Wednesday 18 March 2020

The orange sweet potatoes and the harvest of colours


More than a year ago, I bought some orange coloured sweet potatoes from a local supermarket. Although we had a stock of homegrown sweet potatoes, the unusual colour of those in the supermarket appealed to me. The colours of the different varieties of vegetables always appeals to me. They evoke a desire within to plant and eat them.


I decided to keep four for planting when they ran out. Our homegrown sweet potatoes always run out spectacularly. Neglected, they can turn the cellar into a scene out of the movie “The Little Shop of Horrors”. Particularly as the tubers make long ghostly runners in the dark cellar. There is no mistaking a sweet potato that wants to go back underground.

With this experience of sweet potato tubers, I decided to simply let the four orange tubers lie in a protected spot in the garden office, to encourage the inevitable. After months of waiting and with nothing happening to them, I had to accept that whatever is sprayed on supermarket vegetables to make them last longer on the shelf, is obviously inhibiting the natural development of runners in the tubers.


I did not know what to do.  I could not plant them without any sign that they want to go back to their roots and by now they were no longer fresh enough to eat. Although they looked as good as the day, I bought them. The chemicals sprayed on the food we buy at supermarkets, must contain remarkable preservatives. The thought alone of what the tubers were treated with, dampened my appetite for them.

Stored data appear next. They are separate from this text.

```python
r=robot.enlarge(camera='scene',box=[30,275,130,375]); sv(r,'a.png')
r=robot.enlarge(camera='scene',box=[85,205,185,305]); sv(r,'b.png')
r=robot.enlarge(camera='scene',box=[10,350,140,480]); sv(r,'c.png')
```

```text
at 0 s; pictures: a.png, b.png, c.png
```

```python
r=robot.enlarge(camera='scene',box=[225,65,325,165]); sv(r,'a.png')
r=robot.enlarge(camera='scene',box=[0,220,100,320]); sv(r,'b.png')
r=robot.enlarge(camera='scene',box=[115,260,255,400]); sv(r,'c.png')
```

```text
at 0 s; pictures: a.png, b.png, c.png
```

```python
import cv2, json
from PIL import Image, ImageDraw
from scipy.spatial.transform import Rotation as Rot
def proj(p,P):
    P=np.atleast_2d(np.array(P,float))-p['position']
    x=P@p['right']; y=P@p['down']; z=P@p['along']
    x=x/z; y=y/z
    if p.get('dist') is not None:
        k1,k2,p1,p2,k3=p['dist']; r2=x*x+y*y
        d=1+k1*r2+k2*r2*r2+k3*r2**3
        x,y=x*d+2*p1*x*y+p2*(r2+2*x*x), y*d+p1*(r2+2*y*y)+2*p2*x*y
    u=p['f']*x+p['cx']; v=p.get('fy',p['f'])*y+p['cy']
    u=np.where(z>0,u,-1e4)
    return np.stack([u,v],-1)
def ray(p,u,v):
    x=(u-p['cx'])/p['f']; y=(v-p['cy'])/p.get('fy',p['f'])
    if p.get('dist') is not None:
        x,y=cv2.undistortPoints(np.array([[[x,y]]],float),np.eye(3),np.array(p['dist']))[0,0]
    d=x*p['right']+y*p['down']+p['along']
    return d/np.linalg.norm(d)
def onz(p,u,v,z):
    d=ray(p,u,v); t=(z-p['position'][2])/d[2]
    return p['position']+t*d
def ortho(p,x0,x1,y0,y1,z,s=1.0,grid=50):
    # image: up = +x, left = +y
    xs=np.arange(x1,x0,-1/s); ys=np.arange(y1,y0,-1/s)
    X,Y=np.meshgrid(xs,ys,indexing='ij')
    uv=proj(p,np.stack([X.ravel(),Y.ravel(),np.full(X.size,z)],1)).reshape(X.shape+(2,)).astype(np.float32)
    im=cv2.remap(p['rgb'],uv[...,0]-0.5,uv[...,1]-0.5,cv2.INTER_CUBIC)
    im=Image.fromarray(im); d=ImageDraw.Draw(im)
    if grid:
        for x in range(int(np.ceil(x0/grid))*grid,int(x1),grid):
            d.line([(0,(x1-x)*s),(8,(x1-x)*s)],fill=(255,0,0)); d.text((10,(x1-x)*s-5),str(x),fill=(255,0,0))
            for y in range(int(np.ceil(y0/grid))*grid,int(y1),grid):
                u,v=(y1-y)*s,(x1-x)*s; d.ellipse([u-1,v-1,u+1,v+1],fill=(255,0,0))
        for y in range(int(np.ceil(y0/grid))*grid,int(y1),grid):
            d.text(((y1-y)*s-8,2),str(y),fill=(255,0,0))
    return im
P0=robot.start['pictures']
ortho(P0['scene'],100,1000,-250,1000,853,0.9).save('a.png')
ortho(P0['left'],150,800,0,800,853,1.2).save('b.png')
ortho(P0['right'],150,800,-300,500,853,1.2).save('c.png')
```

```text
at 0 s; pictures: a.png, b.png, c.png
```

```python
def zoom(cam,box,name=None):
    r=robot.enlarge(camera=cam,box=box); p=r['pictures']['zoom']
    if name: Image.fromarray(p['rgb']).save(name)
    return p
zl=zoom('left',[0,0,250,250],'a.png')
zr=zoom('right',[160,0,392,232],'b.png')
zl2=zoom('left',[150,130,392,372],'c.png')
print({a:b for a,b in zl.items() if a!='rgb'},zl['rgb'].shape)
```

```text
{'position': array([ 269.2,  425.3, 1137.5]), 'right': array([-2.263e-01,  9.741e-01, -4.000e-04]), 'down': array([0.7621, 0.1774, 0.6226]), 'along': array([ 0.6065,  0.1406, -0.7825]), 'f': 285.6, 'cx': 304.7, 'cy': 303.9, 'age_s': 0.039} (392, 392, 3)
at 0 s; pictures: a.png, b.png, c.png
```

I re-discovered that one can encourage root formation in sweet potatoes by cutting them in half and suspending them in a jar of water with the cut part barely submerged. Much as one does with an avocado pip when wanting to encourage it to sprout. I decided to cut the four tubers in half and with the support of toothpicks, I suspended them in eight glass jars on a sunny windowsill. I topped up the water as it evaporated.


After two weeks, I noticed spindly white roots dangling in the water of some of the jars. I was so excited. Soon they all had roots and leaves. When the leaves were big and strong enough, we planted them in one half of a vegetable bed.

They took longer than usual to make proper tubers and in the first week of March, we decided they were ready to be harvested. Fungai started harvesting and exclaimed in surprise that the plants were bearing orange and purple sweet potatoes. I could not believe my eyes when I saw the clumps of intertwined orange and purple sweet potatoes on the same plants.


The question for me is, did the plant go back to the original purple tubers in some instances or did the treatment they received in the supermarket upset their DNA. I decided to see if the orange tubers that were homegrown, would make runners when they needed to be planted. They were grown organically and hopefully now will behave like normal vegetables in future.

In the end, the purple and orange harvest was quite special. I prefer to imagine that the enchantment of the Towerwater garden had a hand in the mystery.


Sweet Pepper seeds that my cousin gave me, surprised by making quite healthy plants. Normally, I struggle to grow Sweet Peppers. I believed it was because the pH of the soil in the vegetable garden was not acidic enough for them. However, thanks to these seeds, this year I could proudly harvest black, red, orange and green Sweet Peppers.


Our garden seems to be in a colourful mood, and I am really enjoying it. I feel like a child with all the surprises in the garden adding to a very colourful harvest. 

1 comment:

  1. Lovely post. Reminds me of a punnet of tomatoes that I bought at a highly respected store which I forgot in the back of my fridge. Rediscovered six months later and they looked as good as the day I bought them. I had to check the sell-by date to confirm that I wasn't mistaken.